The Deep News - September 2019



27th September 2019

We are pleased to host a fascinating collection of sawfish rostra from the Horniman Museum and Gardens, London. This is part of the ‘Object in Focus’ project funded by the Arts Council England, with the aim of improving public access to collections.

The display will be with us from 27 September 2019 to 1 April 2020 and highlights the current threats to the five recognised species of sawfish and their decline including fishing and environmental changes which are having a significant impact on sawfish numbers leading to them all being listed as Endangered or Critically Endangered on the IUCN Red List (International Union for Conservation of Nature).

Learn more about the Citizen Science Project ‘See a Saw’ with the aim of locating as many sawfish specimens around the world to create a clearer picture of historical sizes, numbers and geographical ranges.



25th September 2019

The top floor of Hull Royal Infirmary is now vibrant with colour and images of marine life. The highest part of the tower block is where the poorliest children in the area are provided with medical care and support, and this week it received a beautiful facelift. Sue Stephenson, the High Sheriff of East Riding of Yorkshire and WISHH Charity Chairman, officially unveiled the new look Coral Ward 130 after £6,500 was raised through the WISHH charity to enhance the ward environment.

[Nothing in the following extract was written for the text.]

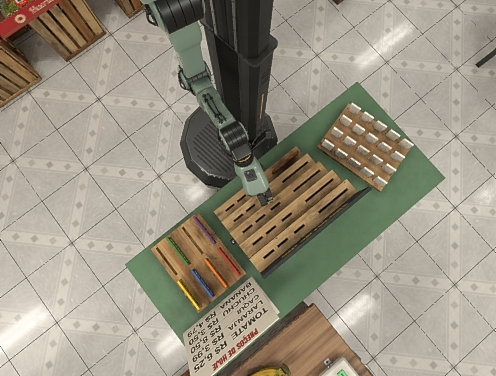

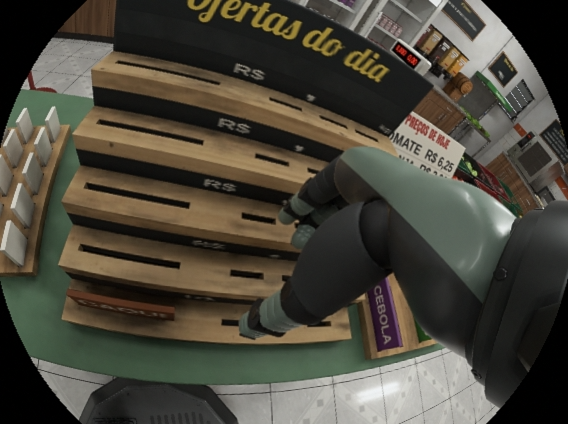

As a result of incredible public generosity together with support from the AMB Charitable Trust and funding as part of the Trusts Arts Strategy; woodwork has been painted in calming blue and pastel colours and members of Ward 130 staff have worked alongside the team at The Deep to create aquatic inspired artwork, including dolphins and penguin transfers to reflect the city’s fishing history and the success of The Deep. Those cubicles used by older children are brightly decorated and have sunflowers and trees incorporated into their designs.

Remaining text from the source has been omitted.